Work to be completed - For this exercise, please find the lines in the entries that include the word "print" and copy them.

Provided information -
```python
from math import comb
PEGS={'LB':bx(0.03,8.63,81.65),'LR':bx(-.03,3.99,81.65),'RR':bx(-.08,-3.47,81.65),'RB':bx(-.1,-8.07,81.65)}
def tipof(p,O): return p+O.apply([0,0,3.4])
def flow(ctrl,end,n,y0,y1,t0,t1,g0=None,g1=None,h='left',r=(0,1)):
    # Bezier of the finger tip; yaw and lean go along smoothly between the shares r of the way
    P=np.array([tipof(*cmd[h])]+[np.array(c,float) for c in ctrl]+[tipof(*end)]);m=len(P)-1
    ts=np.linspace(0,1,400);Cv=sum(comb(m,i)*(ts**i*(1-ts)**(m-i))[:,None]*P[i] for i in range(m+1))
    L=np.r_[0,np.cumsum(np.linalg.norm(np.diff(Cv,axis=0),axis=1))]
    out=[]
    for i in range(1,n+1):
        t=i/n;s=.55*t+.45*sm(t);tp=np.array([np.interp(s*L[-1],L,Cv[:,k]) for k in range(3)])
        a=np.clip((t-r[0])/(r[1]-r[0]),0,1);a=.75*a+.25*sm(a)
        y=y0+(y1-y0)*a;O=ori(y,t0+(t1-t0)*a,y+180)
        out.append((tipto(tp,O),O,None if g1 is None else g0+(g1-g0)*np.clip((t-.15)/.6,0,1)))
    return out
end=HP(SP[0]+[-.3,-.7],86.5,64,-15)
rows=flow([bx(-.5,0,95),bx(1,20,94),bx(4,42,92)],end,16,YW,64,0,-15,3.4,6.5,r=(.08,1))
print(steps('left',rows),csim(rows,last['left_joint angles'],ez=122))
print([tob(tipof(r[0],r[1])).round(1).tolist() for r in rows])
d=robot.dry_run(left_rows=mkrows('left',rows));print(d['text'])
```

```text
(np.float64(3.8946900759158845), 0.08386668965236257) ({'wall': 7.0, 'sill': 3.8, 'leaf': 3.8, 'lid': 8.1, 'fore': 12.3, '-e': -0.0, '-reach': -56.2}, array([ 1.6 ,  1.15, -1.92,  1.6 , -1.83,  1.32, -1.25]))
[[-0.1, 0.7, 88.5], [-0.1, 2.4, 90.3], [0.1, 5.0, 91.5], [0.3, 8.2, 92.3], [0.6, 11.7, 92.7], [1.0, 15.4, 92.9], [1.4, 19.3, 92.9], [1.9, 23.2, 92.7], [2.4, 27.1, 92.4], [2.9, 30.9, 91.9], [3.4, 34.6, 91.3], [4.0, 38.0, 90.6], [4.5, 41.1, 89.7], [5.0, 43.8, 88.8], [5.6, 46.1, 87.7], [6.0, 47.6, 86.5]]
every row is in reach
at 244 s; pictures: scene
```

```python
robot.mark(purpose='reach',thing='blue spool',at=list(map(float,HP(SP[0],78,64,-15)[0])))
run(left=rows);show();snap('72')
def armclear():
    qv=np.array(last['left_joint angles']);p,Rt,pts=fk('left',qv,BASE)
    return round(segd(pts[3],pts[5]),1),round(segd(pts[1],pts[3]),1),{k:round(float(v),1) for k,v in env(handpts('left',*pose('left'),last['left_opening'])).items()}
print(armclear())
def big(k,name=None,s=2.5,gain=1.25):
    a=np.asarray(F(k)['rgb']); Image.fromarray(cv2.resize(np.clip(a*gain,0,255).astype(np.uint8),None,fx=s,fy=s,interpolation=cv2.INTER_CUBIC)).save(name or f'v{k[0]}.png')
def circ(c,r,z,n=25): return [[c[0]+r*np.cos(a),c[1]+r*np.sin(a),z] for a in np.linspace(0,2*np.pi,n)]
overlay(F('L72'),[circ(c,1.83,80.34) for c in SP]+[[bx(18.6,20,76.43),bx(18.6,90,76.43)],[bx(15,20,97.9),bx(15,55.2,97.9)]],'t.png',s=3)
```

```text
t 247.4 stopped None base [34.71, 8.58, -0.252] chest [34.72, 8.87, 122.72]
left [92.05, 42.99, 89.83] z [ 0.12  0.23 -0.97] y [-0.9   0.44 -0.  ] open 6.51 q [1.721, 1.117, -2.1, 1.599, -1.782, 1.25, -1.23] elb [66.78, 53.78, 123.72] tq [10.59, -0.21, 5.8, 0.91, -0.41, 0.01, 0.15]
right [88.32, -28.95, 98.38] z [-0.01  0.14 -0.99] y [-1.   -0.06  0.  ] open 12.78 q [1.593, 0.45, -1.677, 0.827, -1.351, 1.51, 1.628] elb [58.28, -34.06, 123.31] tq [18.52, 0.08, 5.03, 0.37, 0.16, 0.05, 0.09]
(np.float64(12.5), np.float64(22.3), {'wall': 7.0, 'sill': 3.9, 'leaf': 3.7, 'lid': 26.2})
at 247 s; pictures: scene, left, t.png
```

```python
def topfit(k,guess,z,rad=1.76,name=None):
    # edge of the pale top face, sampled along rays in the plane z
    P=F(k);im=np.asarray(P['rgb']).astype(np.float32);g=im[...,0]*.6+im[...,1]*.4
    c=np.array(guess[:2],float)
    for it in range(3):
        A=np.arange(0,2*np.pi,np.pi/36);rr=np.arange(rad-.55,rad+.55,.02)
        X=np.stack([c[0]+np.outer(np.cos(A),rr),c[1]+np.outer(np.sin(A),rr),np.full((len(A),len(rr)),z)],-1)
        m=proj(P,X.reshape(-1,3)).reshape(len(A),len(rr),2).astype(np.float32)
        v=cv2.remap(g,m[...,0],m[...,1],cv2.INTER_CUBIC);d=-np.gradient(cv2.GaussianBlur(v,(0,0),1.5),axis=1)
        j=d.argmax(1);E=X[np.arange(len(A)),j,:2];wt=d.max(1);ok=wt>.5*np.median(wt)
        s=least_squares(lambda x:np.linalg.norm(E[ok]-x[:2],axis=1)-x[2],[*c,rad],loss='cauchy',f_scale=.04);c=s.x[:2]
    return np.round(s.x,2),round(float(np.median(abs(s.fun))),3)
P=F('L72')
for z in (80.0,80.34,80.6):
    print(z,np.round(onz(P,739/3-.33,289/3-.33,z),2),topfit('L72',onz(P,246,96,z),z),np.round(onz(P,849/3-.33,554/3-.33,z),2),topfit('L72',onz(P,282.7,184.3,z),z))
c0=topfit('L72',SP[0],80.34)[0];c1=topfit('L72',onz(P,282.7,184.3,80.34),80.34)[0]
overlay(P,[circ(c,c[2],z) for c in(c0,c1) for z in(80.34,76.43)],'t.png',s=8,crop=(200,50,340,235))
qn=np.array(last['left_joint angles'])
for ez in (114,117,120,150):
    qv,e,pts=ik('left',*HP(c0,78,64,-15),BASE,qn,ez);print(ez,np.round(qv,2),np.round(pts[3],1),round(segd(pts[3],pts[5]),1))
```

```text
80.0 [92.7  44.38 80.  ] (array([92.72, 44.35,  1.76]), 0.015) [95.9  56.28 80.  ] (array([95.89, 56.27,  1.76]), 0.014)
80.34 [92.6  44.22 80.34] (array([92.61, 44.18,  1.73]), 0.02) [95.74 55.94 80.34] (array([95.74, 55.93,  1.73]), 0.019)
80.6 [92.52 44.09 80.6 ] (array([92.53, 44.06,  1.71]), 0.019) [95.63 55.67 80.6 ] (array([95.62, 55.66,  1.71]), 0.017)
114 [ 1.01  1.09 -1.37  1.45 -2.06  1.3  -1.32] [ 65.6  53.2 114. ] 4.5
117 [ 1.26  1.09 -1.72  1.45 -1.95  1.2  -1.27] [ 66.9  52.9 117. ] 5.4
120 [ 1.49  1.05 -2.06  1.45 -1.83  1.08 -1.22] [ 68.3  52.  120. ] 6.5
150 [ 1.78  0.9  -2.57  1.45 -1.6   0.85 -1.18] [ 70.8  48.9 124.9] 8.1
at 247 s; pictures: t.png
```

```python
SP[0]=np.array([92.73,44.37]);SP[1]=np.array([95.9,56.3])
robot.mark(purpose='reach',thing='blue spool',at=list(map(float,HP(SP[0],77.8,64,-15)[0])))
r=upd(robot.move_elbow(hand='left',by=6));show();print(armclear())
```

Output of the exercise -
print(steps('left',rows),csim(rows,last['left_joint angles'],ez=122))
print([tob(tipof(r[0],r[1])).round(1).tolist() for r in rows])
d=robot.dry_run(left_rows=mkrows('left',rows));print(d['text'])
print(armclear())
    print(z,np.round(onz(P,739/3-.33,289/3-.33,z),2),topfit('L72',onz(P,246,96,z),z),np.round(onz(P,849/3-.33,554/3-.33,z),2),topfit('L72',onz(P,282.7,184.3,z),z))
    qv,e,pts=ik('left',*HP(c0,78,64,-15),BASE,qn,ez);print(ez,np.round(qv,2),np.round(pts[3],1),round(segd(pts[3],pts[5]),1))
r=upd(robot.move_elbow(hand='left',by=6));show();print(armclear())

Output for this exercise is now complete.